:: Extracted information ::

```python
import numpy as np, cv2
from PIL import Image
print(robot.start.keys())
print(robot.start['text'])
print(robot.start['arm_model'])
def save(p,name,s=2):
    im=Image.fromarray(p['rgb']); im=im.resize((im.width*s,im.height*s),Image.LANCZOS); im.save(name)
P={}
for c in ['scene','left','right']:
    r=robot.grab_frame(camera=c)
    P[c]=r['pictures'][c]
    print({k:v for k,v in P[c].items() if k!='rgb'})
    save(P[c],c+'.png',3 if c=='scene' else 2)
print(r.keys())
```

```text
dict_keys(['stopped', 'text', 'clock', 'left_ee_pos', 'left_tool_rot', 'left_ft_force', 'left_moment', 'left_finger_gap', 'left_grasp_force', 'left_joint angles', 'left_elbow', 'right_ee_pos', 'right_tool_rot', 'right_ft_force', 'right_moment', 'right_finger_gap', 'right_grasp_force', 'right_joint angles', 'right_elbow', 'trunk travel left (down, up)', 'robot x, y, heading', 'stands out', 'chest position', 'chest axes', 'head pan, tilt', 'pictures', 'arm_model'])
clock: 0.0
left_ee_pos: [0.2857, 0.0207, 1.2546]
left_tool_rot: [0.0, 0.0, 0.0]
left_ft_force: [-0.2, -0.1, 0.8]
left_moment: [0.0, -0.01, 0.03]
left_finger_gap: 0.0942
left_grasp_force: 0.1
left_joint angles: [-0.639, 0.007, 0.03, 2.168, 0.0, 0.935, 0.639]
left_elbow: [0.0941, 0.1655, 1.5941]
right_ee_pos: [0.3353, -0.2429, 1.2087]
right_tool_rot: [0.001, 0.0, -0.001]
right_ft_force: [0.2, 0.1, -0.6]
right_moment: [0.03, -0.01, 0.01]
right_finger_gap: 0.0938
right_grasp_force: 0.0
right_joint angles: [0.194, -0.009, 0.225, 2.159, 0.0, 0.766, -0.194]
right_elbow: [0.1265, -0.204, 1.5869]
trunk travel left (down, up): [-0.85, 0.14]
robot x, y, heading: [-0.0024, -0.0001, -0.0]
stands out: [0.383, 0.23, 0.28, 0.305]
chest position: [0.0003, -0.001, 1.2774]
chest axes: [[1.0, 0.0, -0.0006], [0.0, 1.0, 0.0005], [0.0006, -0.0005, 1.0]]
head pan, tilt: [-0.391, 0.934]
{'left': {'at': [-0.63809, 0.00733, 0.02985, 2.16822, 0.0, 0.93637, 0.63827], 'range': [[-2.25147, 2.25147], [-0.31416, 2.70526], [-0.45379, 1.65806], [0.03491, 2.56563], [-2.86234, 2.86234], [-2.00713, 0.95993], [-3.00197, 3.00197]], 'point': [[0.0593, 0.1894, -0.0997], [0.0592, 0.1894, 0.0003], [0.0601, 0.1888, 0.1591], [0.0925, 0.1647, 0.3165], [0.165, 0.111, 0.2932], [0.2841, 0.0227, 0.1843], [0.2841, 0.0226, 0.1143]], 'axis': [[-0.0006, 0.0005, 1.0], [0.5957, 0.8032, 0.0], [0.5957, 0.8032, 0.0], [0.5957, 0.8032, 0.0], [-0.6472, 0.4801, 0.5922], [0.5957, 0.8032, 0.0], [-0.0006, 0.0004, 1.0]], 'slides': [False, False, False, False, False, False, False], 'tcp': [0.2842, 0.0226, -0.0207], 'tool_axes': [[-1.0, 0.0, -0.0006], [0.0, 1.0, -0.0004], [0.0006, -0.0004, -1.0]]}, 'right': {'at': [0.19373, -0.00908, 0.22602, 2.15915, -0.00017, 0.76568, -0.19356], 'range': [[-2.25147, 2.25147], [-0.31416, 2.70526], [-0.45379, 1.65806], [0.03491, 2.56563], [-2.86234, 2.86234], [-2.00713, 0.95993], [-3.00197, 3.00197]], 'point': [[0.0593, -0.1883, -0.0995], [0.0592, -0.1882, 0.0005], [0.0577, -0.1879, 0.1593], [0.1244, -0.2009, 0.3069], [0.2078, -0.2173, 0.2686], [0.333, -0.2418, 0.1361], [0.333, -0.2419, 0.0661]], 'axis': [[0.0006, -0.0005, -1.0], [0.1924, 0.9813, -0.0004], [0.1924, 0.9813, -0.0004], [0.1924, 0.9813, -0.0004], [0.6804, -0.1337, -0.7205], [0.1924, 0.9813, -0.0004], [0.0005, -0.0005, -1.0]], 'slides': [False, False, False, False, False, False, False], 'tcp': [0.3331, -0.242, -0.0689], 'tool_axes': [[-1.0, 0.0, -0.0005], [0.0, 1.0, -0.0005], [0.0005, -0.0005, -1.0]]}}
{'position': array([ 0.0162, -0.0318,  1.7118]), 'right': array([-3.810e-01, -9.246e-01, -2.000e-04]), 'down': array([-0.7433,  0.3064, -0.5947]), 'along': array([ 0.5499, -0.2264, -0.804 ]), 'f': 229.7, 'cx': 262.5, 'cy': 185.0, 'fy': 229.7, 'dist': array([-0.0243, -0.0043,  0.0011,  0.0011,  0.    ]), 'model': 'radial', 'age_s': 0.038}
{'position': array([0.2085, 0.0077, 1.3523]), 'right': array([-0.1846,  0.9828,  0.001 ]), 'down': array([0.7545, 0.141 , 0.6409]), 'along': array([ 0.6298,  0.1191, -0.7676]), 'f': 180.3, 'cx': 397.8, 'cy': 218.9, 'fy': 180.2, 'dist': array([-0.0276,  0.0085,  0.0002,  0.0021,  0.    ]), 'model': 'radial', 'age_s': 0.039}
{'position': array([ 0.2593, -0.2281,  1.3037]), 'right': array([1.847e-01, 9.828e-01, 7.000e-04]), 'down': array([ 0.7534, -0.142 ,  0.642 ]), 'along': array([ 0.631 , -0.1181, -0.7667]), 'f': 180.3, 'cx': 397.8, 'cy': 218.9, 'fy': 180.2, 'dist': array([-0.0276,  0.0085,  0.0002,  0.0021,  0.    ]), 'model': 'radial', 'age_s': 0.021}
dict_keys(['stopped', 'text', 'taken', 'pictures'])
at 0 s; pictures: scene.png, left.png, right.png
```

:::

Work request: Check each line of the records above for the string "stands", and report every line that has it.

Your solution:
dict_keys(['stopped', 'text', 'clock', 'left_ee_pos', 'left_tool_rot', 'left_ft_force', 'left_moment', 'left_finger_gap', 'left_grasp_force', 'left_joint angles', 'left_elbow', 'right_ee_pos', 'right_tool_rot', 'right_ft_force', 'right_moment', 'right_finger_gap', 'right_grasp_force', 'right_joint angles', 'right_elbow', 'trunk travel left (down, up)', 'robot x, y, heading', 'stands out', 'chest position', 'chest axes', 'head pan, tilt', 'pictures', 'arm_model'])
stands out: [0.383, 0.23, 0.28, 0.305]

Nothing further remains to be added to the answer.